L’Organisation des pays exportateurs de pétrole et ses alliés, un groupe connu sous le nom d’OPEP+, ont convenu jeudi de pomper 648 000 barils de brut supplémentaires par jour sur le marché mondial en juillet et août, soit 200 000 de plus que prévu, dans le cadre d’un accord incluant la Russie. .
L’AIE prédit que la production mondiale de pétrole, à l’exclusion de la Russie, devrait augmenter de plus de 3 millions de barils par jour pour le reste de cette année, équilibrant l’impact des sanctions.
Mais Smith pense que cela pourrait être difficile à réaliser. Même avant la guerre en Ukraine, a-t-il dit, les producteurs de pétrole réduisaient leurs investissements dans la production alors qu’ils se tournaient vers les énergies renouvelables.
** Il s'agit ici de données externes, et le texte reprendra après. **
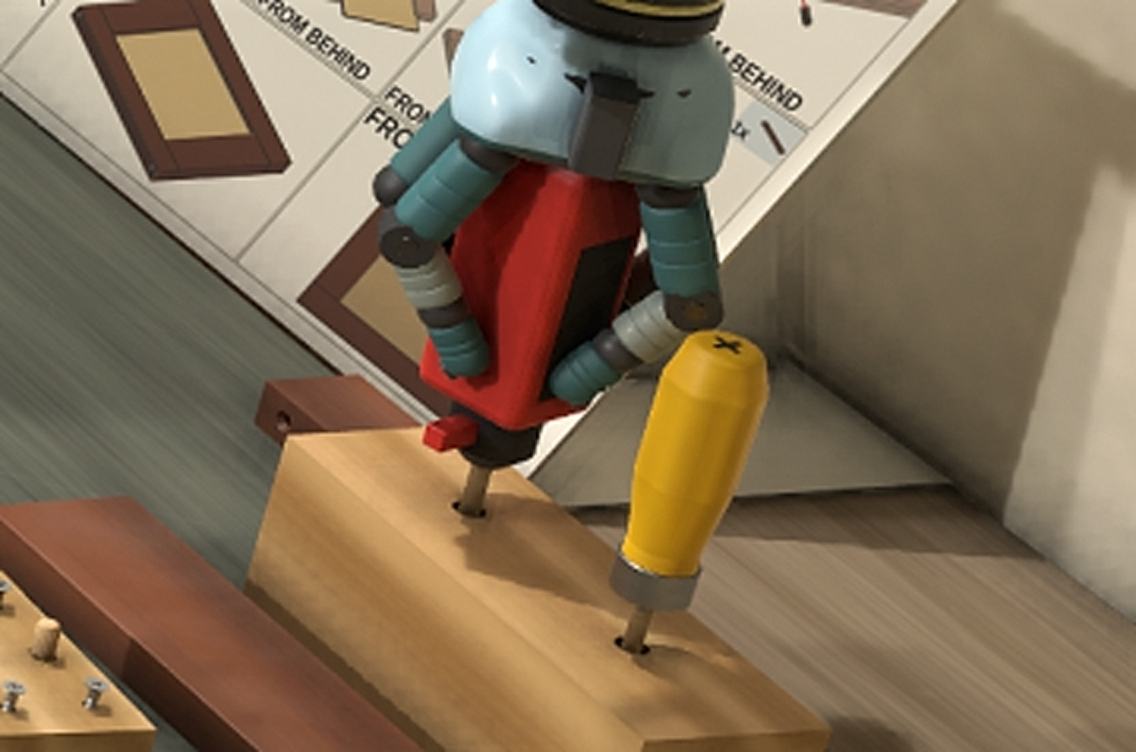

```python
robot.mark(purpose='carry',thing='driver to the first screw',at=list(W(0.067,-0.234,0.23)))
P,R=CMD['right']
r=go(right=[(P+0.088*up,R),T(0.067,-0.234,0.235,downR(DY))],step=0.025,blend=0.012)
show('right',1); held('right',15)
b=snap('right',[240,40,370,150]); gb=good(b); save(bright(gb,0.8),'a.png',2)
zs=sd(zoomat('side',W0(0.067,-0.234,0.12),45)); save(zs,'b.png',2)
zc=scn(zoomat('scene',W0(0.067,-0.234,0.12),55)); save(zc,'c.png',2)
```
Et l’OPEP a ses limites.
« L’OPEP+ a déjà du mal à suivre le rythme de l’accord actuel – même les principaux membres de l’OPEP tels que l’Arabie saoudite, les Émirats arabes unis et le Koweït ont exporté considérablement moins le mois dernier qu’en avril », a-t-il déclaré.
Giovanni Staunovo, stratège à la banque d’investissement UBS, a déclaré jeudi dans une note que « de nombreux États membres de l’OPEP+ ont déjà atteint leurs limites de capacité ».
« Cela signifie que les augmentations de production effectives représenteront probablement environ la moitié de l’augmentation cible », a-t-il déclaré.
Forte demande mondiale
Pendant des mois, les blocages draconiens des coronavirus à Shanghai et à Pékin et dans d’autres grandes villes chinoises ont pesé sur la demande dans le plus grand pays importateur de pétrole au monde.
Mais alors que le gouvernement chinois commence à lever ces restrictions, la demande refoulée pourrait faire grimper les prix. La Chine pourrait également augmenter davantage ses importations de pétrole en provenance de Russie, dont la qualité de référence du brut de l’Oural se négocie à un rabais de 34 $ US le baril par rapport au Brent.
Vortexa estime que la Chine a importé 1,1 million de barils par jour de pétrole maritime russe en mai, en hausse d’environ 37 % par rapport à la moyenne de l’année dernière.
Smith de Kpler a déclaré qu’il ne s’attend pas à ce que la demande en Chine revienne « rugir » en raison de son approche progressive de la levée des restrictions.
Mais « la plus grande influence baissière sur les prix a été éliminée, d’où une raison de plus de s’attendre à voir les prix soutenus autour des niveaux actuels à l’avenir », a-t-il déclaré.
Demande de carburant aux États-Unis a également fait preuve d’une bonne résistance malgré des prix exorbitants. Au cours de la semaine se terminant samedi, la quantité d’essence pompée dans les stations-service américaines n’a diminué que de 5% par rapport à la même semaine il y a un an, selon OPIS, qui suit les prix de l’essence et les données de consommation.
Cette modeste baisse s’est produite alors que le prix moyen national a augmenté de plus de 50 % d’une année sur l’autre pour atteindre 4,60 $ US le gallon fin mai.
— Chris Isidore et Mark Thompson a contribué au reportage.